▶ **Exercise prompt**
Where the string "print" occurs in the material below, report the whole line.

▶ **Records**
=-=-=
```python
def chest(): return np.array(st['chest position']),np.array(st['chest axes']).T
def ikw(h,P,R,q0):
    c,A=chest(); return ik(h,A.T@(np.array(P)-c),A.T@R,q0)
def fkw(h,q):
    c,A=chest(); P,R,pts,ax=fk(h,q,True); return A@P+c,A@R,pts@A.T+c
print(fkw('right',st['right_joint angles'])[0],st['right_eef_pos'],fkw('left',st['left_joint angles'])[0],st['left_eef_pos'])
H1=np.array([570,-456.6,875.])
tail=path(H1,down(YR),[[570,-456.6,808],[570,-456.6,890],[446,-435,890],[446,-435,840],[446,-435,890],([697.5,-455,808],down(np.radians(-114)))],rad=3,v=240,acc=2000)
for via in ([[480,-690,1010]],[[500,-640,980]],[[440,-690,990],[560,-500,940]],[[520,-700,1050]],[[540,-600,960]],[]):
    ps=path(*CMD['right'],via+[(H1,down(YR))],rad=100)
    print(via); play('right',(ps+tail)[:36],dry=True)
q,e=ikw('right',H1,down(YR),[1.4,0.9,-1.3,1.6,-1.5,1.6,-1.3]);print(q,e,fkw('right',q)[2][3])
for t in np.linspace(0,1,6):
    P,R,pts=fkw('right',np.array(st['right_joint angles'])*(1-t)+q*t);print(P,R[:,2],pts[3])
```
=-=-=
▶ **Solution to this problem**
print(fkw('right',st['right_joint angles'])[0],st['right_eef_pos'],fkw('left',st['left_joint angles'])[0],st['left_eef_pos'])
    print(via); play('right',(ps+tail)[:36],dry=True)
q,e=ikw('right',H1,down(YR),[1.4,0.9,-1.3,1.6,-1.5,1.6,-1.3]);print(q,e,fkw('right',q)[2][3])
    P,R,pts=fkw('right',np.array(st['right_joint angles'])*(1-t)+q*t);print(P,R[:,2],pts[3])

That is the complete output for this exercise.